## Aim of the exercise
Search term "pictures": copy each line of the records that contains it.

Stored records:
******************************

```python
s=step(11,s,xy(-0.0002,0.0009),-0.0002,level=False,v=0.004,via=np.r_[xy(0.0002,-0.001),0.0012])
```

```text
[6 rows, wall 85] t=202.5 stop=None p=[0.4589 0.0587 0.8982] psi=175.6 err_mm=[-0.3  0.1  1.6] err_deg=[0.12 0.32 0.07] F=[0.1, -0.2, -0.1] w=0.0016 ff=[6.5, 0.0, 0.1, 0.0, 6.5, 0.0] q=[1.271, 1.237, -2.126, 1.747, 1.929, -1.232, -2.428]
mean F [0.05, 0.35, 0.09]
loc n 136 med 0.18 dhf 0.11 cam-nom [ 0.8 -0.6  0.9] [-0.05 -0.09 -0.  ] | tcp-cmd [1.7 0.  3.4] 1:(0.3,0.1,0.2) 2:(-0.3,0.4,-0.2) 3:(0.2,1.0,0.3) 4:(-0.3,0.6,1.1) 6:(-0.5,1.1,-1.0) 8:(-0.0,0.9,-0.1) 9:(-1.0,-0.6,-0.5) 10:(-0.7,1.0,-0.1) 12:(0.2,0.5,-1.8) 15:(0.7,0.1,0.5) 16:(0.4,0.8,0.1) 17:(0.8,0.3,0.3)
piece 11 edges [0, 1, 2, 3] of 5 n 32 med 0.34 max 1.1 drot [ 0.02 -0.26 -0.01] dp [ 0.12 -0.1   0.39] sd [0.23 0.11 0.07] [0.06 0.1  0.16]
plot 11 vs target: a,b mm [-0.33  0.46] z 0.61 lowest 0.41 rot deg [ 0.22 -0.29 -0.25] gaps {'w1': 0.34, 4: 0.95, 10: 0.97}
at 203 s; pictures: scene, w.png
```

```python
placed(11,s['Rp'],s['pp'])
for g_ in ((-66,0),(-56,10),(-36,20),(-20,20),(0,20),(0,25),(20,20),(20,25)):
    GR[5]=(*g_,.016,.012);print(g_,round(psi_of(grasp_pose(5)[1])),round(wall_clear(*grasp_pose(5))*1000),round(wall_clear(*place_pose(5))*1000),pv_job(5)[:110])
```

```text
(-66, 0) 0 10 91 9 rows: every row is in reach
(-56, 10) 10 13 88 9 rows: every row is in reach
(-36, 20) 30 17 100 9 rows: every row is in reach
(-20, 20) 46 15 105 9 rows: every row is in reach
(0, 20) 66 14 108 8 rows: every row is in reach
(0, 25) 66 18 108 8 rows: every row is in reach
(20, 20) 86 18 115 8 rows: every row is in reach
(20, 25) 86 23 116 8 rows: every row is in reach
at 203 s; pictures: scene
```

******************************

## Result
at 203 s; pictures: scene, w.png
at 203 s; pictures: scene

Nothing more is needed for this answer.